Despite these challenges, there are several anecdotal and single center reports in the medical literature of successful paired donor exchanges in India.(3) Paired donor exchange must be encouraged among all kidney transplant centers because it is much more cost effective than ABO mismatch transplantation(4) and existing pharmacologic desensitization protocols. Most importantly, the results are superior because no immunologic barrier has to be overcome with paired donor exchange. As our knowledge of transplant immunology improves, perhaps there will ultimately be a cost effective and clinically equivalent way to desensitize mismatched donor/recipient pairs. But for the moment, encouraging paired donor exchange transplants whenever possible offers the best solution.

References:

  1. Past, present and future of kidney paired donation transplantation in India - (https://www.ncbi.nlm.nih.gov/pubmed/28507916)

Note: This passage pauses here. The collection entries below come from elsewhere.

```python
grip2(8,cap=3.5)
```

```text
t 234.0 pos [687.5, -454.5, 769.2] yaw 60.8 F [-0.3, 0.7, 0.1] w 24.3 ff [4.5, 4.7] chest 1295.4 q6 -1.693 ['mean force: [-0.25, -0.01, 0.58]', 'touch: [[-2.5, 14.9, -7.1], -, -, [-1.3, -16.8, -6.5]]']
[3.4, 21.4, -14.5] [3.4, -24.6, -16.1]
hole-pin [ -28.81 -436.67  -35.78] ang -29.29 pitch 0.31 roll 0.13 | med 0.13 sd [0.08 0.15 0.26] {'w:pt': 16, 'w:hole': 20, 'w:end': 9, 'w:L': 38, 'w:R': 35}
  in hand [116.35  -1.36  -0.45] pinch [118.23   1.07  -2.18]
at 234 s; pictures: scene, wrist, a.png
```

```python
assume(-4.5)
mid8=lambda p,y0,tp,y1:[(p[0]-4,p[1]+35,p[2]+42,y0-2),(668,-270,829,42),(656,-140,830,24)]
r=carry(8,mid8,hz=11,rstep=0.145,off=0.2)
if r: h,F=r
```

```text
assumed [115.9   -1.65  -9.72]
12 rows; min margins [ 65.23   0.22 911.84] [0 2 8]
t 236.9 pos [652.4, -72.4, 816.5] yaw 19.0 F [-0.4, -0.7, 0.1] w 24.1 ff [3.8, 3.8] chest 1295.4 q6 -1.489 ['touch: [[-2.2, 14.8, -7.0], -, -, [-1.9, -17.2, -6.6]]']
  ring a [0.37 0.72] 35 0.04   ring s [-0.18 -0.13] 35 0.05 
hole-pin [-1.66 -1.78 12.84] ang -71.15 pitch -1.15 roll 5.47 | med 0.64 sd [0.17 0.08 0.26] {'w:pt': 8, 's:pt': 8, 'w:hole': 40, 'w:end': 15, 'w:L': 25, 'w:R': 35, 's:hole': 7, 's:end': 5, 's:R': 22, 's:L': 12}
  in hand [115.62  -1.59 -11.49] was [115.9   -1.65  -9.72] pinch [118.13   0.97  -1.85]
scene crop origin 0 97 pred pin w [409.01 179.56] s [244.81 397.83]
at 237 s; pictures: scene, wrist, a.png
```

  2. Increasing access to renal transplantation in India through our single-center kidney paired donation program: a model for the developing world to prevent commercial transplantation - (https://www.ncbi.nlm.nih.gov/pubmed/24947741)
  3. Kidney-Paired Donation to Increase Living Donor Kidney Transplantation in India: Guidelines of Indian Society of Organ Transplantation - 2017 - (https://www.ncbi.nlm.nih.gov/pmc/articles/PMC5830802/)
  4. Seventy-seven kidney paired donation transplantations at a single transplant centre in India led to an increase in living donor kidney transplantations in 2015 - (https://www.ncbi.nlm.nih.gov/pmc/articles/PMC5622902/)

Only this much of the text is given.